Старый район, где обитал бывший муж Фимки, находился неподалеку, через три остановки. Его узкие улочки, застроенные рядами одноэтажных особнячков, заросли тополями и кленами, а обитавшие тут вечные старушки на трухлявых крылечках ждали с незапамятных времен кого-то, вглядываясь потускневшими глазами в конец горбатых, заплесневелых улочек, да так и не могли дождаться…
Осторожно ступая по усыпанной золой тропинке, как по скрипучему праху, шла Ирина Сергеевна к человеку, которого знала много лет назад молодым, полным надежд и честолюбивых стремлений.

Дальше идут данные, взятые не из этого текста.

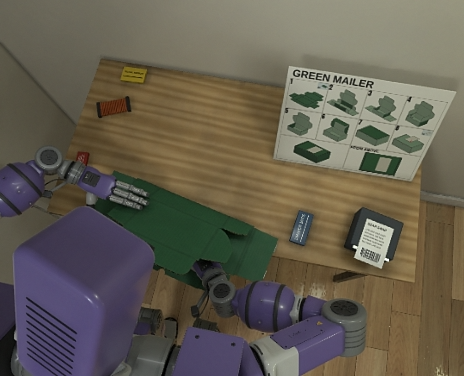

Удивительно, что именно здесь нашел пристанище Новокрещенов, которого Ирина Сергеевна всегда считала жестче, целеустремленнее Игоря. И если уж его укатала жизнь, пережевала и выплюнула, поселив в этой убогой обители невостребованных нынешним временем людей, то и тестообразный Игорь вскоре непременно окажется где-нибудь по соседству, если его новая жена Люська исполнит угрозу и выставит выпивающего явно не в меру мужа из «фамильных» хором, прикупив ему милости ради хибарку в таком же городском захолустье
А как празднично начиналось все двадцать лет назад! Фимка познакомилась с двумя молодыми докторами, проходившими врачебную практику, и представила им Ирину. Похожих парней в то время часто в кинофильмах показывали – умных, ироничных, цитирующих при случае стихотворения Евтушенко или Евангелие, способных в компании, погрустнев после пятой рюмки, выщипать из гитары что-нибудь прочувственное, полузапретное, из Окуджавы, например.
Ирина Сергеевна спохватилась, поняв, что плачет, промокнула глаза уголком платочка. Остановилась, огляделась. Кажется, пришла. Вот проулочек с приметным вековым тополем, зияющим у комеля выжженным дуплом. Прохожие использовали пустотелый ствол вместо урны, и кричащая горелой чернотой полость была заполнена грудой мятых пластиковых стаканчиков и обертками от мороженого.